There are, of course, limitations to the efficacy of solar power. Cloud cover, nightfall, and incident angle strike at high altitudes are all factors that directly influence the amount of light energy available. Additionally, the creation of photovoltaic cells requires rare-earth minerals that can be difficult to obtain. However, the major role of a solar energy physicist is to find ways to improve the efficiency of the solar energy conversion process. Currently, this is done by experimenting with new semi conductive materials, by refining current energy transfer methods, and by determining new ways of incorporating solar structures into the current power grid.

Additionally, many solar physicists are looking into ways to allow for increased solar use in impoverished, more remote locations. Because solar energy conversion does not require a connection to a large-scale power grid, research into thinner, more mobile materials will permit remote cultures to use solar cells to convert sunlight collected during the day into stored energy that can then be used at night.
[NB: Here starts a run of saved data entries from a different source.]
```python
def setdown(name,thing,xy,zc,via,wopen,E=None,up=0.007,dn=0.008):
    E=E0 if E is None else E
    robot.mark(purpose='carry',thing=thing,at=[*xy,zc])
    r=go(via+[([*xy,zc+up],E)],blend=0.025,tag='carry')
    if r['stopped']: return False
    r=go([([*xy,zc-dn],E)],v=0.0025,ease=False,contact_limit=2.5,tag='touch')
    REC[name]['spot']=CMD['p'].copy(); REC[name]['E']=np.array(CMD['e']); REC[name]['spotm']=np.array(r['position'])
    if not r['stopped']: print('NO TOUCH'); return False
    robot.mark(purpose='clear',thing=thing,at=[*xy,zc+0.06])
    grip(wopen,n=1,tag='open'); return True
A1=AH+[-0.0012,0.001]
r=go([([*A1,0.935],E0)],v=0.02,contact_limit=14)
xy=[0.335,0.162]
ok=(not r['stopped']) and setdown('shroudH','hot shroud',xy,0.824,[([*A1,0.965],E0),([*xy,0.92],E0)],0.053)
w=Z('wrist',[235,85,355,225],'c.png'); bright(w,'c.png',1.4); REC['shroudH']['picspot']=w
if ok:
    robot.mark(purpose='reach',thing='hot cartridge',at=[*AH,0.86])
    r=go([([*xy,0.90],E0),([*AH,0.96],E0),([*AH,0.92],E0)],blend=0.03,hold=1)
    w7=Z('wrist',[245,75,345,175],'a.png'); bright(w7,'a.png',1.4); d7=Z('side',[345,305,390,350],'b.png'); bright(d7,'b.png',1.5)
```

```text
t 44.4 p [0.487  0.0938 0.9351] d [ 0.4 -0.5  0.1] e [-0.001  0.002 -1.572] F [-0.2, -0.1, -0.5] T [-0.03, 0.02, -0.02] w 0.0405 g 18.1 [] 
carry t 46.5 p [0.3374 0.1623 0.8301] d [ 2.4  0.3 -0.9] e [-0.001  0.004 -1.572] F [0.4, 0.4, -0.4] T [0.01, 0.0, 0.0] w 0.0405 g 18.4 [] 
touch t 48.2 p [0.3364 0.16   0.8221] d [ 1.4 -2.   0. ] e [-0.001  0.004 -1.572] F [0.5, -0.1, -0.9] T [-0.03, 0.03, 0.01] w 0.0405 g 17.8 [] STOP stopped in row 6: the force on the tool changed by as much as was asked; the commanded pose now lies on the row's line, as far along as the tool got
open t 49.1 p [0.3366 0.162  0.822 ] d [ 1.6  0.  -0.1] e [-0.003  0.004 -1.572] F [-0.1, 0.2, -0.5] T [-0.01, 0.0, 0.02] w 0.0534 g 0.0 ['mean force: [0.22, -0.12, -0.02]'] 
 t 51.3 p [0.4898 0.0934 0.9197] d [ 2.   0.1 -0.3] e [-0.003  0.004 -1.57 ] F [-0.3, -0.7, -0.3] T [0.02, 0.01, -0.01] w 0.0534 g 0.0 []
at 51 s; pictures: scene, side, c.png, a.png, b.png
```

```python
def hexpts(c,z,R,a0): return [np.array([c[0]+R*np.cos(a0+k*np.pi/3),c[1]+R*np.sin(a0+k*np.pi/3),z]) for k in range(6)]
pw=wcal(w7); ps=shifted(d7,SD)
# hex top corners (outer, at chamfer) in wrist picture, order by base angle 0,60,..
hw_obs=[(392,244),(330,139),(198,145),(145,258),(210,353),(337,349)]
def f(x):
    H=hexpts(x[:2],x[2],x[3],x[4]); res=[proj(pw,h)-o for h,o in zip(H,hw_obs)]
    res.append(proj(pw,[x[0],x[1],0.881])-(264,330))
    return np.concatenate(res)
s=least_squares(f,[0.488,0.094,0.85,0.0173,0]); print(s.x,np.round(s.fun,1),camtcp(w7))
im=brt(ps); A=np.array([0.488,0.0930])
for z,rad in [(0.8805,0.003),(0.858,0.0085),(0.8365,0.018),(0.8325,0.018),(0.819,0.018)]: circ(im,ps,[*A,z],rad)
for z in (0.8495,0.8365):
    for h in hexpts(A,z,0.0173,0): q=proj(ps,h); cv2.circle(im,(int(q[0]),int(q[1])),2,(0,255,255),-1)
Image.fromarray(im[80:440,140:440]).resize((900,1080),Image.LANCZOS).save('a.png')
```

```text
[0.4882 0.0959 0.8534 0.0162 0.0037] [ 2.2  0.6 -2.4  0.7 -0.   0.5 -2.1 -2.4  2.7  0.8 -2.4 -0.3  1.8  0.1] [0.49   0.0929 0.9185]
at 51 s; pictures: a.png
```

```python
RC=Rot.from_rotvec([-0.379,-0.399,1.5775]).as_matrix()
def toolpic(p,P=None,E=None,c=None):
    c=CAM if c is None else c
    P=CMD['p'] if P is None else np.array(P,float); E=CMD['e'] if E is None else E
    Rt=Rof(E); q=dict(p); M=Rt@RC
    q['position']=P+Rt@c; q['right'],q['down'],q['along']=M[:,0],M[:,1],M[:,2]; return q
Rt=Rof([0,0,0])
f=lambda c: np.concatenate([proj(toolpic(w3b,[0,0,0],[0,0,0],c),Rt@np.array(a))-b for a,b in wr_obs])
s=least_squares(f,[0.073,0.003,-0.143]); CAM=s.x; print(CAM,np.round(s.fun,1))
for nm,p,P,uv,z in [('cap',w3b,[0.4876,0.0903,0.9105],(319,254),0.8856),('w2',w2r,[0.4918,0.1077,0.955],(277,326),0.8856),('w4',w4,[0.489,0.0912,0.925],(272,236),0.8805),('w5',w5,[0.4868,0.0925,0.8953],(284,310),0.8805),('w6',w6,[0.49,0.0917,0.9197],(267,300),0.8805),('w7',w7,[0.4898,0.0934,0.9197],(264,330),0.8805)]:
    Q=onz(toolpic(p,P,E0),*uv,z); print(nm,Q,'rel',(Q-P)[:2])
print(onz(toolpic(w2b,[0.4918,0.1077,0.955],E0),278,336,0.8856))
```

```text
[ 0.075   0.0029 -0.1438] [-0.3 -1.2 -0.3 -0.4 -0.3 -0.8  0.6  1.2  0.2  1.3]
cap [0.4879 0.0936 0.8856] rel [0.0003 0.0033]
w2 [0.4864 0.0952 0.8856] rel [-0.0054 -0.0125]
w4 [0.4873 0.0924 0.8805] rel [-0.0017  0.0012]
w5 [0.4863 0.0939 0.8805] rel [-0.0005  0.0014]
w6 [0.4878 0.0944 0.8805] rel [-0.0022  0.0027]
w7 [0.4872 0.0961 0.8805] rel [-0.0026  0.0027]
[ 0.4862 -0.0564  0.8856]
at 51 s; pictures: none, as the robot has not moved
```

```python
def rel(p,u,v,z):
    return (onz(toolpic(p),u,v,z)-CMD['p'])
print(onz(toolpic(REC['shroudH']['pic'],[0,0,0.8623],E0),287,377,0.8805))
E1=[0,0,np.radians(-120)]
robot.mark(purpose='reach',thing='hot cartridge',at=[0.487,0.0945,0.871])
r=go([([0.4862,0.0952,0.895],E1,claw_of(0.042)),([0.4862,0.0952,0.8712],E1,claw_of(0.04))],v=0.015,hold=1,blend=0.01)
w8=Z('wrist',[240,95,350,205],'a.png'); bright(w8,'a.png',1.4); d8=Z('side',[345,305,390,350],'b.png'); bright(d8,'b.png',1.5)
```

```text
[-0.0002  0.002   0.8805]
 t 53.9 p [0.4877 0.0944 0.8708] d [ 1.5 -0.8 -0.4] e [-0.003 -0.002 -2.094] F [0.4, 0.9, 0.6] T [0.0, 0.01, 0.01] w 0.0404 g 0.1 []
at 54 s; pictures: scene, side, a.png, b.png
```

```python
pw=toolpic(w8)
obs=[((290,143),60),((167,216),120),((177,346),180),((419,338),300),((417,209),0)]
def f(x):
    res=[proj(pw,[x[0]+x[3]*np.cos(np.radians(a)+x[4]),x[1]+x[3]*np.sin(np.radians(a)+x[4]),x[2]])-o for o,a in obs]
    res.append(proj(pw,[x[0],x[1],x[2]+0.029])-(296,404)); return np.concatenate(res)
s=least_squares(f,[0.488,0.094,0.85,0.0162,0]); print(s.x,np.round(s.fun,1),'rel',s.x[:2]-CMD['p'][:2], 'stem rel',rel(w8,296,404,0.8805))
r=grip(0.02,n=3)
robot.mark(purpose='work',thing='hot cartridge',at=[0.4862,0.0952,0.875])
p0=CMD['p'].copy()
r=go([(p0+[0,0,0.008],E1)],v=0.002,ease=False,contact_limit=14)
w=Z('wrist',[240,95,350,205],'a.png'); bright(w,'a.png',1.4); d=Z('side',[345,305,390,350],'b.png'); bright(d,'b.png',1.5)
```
Regardless of the application, solar energy physicists are an important part of the future in responsible energy growth. While a doctoral degree is often necessary for advanced research applications, a bachelor's or master's degree in a related science or engineering field is typically enough to gain access into the industry. Computer skills are very important for energy modeling, including knowledge of CAD software for design purposes. In addition, the ability to collaborate and communicate with others is critical to becoming a solar energy physicist.

Grasp Check

What role does the photoelectric effect play in the research of a solar energy physicist?

  1. The understanding of photoelectric effect allows the physicist to understand the generation of light energy when using photovoltaic cells.
  2. The understanding of photoelectric effect allows the physicist to understand the generation of electrical energy when using photovoltaic cells.
  3. The understanding of photoelectric effect allows the physicist to understand the generation of electromagnetic energy when using photovoltaic cells.
  4. The understanding of photoelectric effect allows the physicist to understand the generation of magnetic energy when using photovoltaic cells.

Check Your Understanding

Check Your Understanding

Exercise 8
How did Einstein’s model of photons change the view of a beam of energy leaving a flashlight?
  1. A beam of light energy is now considered a continual stream of wave energy, not photons.
  2. A beam of light energy is now considered a collection of photons, each carrying its own individual energy.
Exercise 9

True or false—Visible light is the only type of electromagnetic radiation that can cause the photoelectric effect.

  1. false
  2. true
Exercise 10
Is the photoelectric effect a direct consequence of the wave character of EM radiation or the particle character of EM radiation?
  1. The photoelectric effect is a direct consequence of the particle nature of EM radiation.
  2. The photoelectric effect is a direct consequence of the wave nature of EM radiation.
  3. The photoelectric effect is a direct consequence of both the wave and particle nature of EM radiation.
  4. The photoelectric effect is a direct consequence of neither the wave nor the particle nature of EM radiation.
Exercise 11

Which aspects of the photoelectric effect can only be explained using photons?

  1. aspects 1, 2, and 3
  2. aspects 1, 2, and 4
  3. aspects 1, 2, 4 and 5
  4. aspects 1, 2, 3, 4 and 5
Exercise 12
In a photovoltaic cell, what energy transformation takes place?
  1. Solar energy transforms into electric energy.
  2. Solar energy transforms into mechanical energy.
  3. Solar energy transforms into thermal energy.
  4. In a photovoltaic cell, thermal energy transforms into electric energy.
Exercise 13

True or false—A current is created in a photoconductive cell, even if only one electron is expelled from a photon strike.

  1. false
  2. true
Exercise 14
What is a photon and how is it different from other fundamental particles?
  1. A photon is a quantum packet of energy; it has infinite mass.
  2. A photon is a quantum packet of energy; it is massless.
  3. A photon is a fundamental particle of an atom; it has infinite mass.
  4. A photon is a fundamental particle of an atom; it is massless.